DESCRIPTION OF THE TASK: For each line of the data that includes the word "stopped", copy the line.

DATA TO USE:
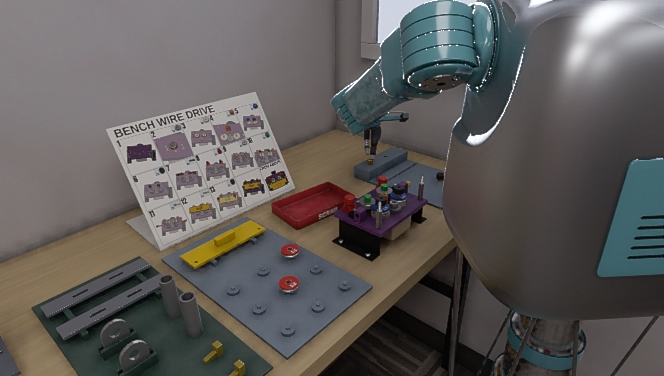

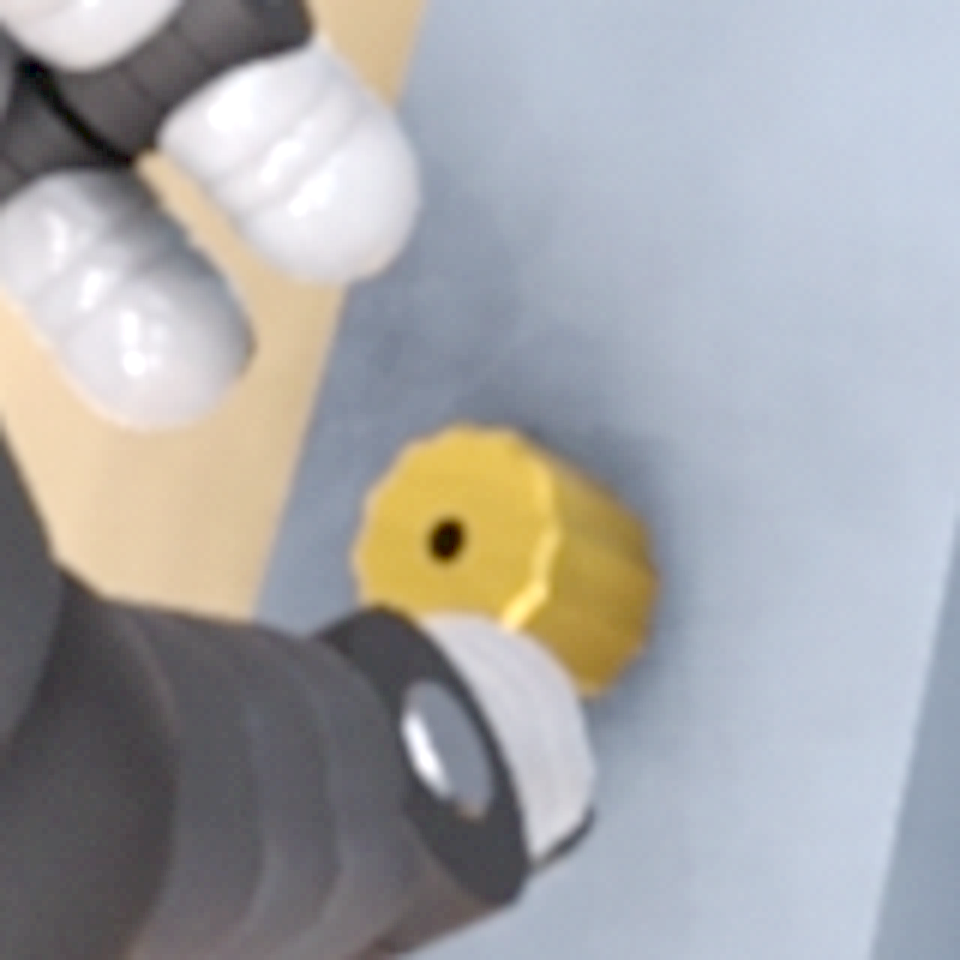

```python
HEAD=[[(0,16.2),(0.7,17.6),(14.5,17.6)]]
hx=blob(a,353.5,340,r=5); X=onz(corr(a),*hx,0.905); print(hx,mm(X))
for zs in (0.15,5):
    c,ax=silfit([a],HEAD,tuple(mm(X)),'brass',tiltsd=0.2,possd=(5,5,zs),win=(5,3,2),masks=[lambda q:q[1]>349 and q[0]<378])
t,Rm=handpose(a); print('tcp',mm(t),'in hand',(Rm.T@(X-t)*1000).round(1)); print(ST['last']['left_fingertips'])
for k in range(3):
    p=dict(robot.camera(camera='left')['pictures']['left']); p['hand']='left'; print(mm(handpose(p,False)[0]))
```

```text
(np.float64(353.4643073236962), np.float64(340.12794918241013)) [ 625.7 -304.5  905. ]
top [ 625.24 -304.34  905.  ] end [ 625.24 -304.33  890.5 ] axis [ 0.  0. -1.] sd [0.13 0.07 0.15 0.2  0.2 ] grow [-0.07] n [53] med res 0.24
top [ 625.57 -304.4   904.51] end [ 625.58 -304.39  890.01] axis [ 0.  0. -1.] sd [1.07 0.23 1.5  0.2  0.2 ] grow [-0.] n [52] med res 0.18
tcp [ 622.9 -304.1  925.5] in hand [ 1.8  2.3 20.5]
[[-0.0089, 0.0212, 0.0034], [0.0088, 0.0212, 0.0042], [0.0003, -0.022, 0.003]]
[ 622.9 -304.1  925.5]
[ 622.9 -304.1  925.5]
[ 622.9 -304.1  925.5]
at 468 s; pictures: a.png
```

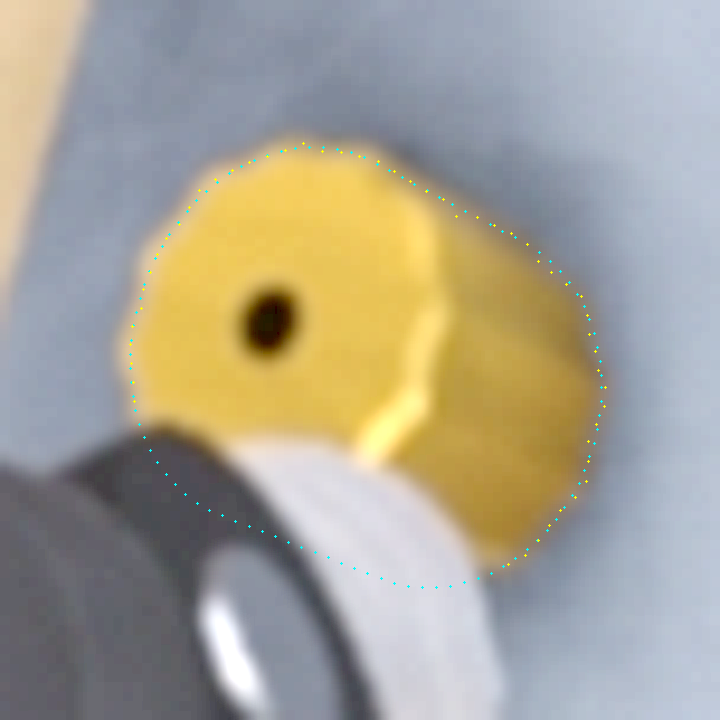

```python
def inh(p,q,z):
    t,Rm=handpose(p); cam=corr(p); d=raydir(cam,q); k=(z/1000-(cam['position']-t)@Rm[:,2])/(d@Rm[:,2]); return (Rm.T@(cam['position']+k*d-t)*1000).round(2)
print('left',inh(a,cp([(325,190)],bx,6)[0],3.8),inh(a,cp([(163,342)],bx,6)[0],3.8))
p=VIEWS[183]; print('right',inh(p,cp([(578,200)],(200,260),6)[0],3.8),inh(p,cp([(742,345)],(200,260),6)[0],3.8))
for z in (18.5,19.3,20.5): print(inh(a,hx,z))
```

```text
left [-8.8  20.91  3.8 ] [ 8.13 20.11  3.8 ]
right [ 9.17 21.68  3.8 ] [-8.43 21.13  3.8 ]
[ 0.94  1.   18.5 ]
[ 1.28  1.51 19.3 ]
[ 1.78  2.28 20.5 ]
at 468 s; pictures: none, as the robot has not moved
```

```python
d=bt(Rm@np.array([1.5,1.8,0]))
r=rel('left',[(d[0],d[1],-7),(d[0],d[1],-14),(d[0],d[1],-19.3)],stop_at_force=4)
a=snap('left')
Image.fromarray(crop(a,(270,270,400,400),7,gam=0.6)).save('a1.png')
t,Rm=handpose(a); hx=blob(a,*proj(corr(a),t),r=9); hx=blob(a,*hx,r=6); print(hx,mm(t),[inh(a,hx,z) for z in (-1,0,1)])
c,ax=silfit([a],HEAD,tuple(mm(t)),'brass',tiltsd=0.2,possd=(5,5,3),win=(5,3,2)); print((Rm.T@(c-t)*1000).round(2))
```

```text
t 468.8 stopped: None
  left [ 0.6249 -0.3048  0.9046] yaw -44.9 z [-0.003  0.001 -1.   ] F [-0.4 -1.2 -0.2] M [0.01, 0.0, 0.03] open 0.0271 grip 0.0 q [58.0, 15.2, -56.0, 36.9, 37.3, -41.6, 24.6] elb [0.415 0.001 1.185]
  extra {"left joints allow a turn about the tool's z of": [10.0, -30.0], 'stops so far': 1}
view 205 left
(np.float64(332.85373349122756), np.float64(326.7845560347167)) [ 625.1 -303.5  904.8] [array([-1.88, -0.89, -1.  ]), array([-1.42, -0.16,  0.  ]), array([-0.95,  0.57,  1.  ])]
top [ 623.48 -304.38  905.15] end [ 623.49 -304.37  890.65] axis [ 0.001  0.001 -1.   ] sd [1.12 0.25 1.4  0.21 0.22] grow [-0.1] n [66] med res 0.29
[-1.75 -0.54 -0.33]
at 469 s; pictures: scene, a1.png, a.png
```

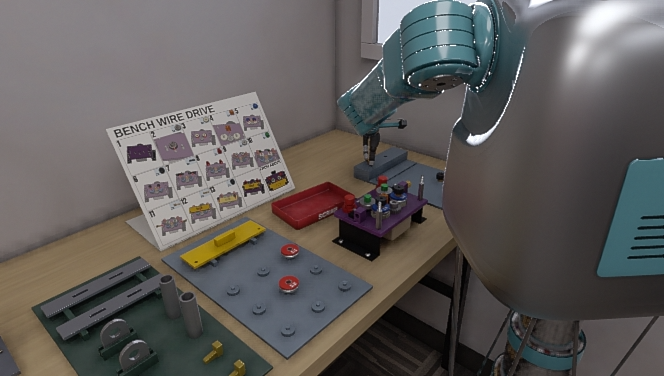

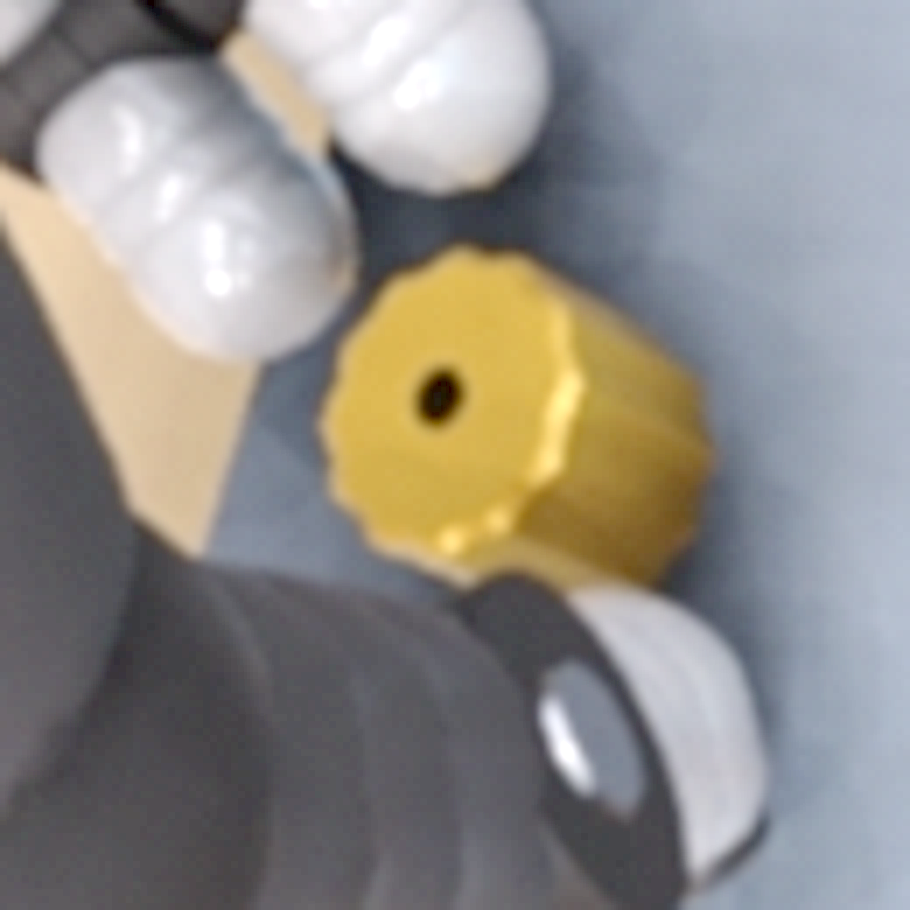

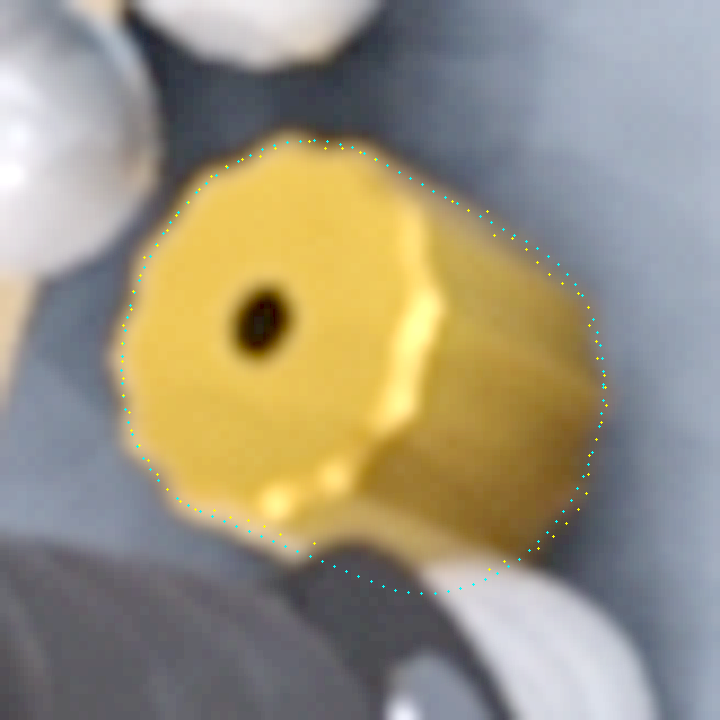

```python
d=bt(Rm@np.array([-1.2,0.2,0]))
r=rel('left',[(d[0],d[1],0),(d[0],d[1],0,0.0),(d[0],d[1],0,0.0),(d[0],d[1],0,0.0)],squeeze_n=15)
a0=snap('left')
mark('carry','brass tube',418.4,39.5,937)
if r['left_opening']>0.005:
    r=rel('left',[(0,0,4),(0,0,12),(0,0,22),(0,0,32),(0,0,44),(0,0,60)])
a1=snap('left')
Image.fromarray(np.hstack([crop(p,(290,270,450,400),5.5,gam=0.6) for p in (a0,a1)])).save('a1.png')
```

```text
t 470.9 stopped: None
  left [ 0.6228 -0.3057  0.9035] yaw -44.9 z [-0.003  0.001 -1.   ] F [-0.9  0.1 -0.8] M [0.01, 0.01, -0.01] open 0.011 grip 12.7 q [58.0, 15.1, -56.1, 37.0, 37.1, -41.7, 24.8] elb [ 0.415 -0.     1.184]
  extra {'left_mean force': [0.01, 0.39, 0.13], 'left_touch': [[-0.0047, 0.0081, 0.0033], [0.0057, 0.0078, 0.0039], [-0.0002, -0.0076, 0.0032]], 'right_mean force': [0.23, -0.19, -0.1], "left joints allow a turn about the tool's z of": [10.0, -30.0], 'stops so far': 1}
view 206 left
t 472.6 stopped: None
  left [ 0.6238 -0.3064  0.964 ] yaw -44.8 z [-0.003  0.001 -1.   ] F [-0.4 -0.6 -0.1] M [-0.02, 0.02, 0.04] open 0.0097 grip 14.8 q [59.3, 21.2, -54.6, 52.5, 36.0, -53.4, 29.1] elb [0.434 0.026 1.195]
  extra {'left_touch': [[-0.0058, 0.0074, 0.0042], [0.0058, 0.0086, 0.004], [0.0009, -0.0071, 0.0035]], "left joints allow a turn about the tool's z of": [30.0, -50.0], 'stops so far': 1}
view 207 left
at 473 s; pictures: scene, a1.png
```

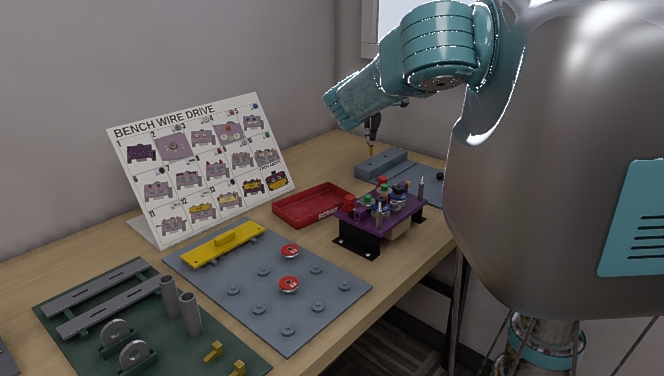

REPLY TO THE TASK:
t 468.8 stopped: None
t 470.9 stopped: None
t 472.6 stopped: None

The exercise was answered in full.